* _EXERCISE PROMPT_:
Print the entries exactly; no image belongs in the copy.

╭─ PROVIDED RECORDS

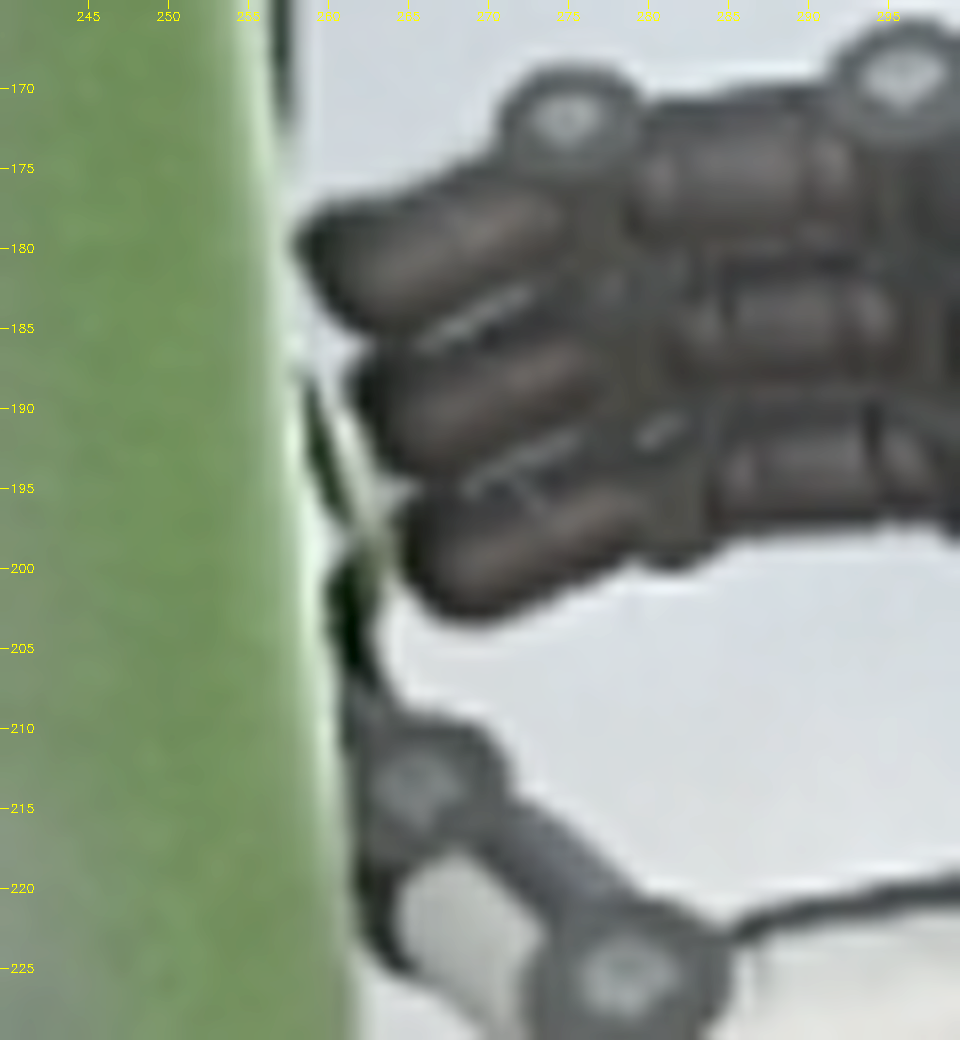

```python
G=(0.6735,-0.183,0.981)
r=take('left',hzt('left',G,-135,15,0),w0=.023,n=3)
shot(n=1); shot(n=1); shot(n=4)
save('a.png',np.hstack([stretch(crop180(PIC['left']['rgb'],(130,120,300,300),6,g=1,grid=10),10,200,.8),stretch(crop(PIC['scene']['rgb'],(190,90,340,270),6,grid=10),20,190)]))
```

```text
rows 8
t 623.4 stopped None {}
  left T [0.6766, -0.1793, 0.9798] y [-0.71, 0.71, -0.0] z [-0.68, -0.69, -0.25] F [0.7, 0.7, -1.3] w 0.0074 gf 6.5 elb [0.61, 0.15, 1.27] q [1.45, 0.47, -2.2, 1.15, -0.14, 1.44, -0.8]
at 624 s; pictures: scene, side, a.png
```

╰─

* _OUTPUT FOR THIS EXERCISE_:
```python
G=(0.6735,-0.183,0.981)
r=take('left',hzt('left',G,-135,15,0),w0=.023,n=3)
shot(n=1); shot(n=1); shot(n=4)
save('a.png',np.hstack([stretch(crop180(PIC['left']['rgb'],(130,120,300,300),6,g=1,grid=10),10,200,.8),stretch(crop(PIC['scene']['rgb'],(190,90,340,270),6,grid=10),20,190)]))
```

```text
rows 8
t 623.4 stopped None {}
  left T [0.6766, -0.1793, 0.9798] y [-0.71, 0.71, -0.0] z [-0.68, -0.69, -0.25] F [0.7, 0.7, -1.3] w 0.0074 gf 6.5 elb [0.61, 0.15, 1.27] q [1.45, 0.47, -2.2, 1.15, -0.14, 1.44, -0.8]
at 624 s; pictures: scene, side, a.png
```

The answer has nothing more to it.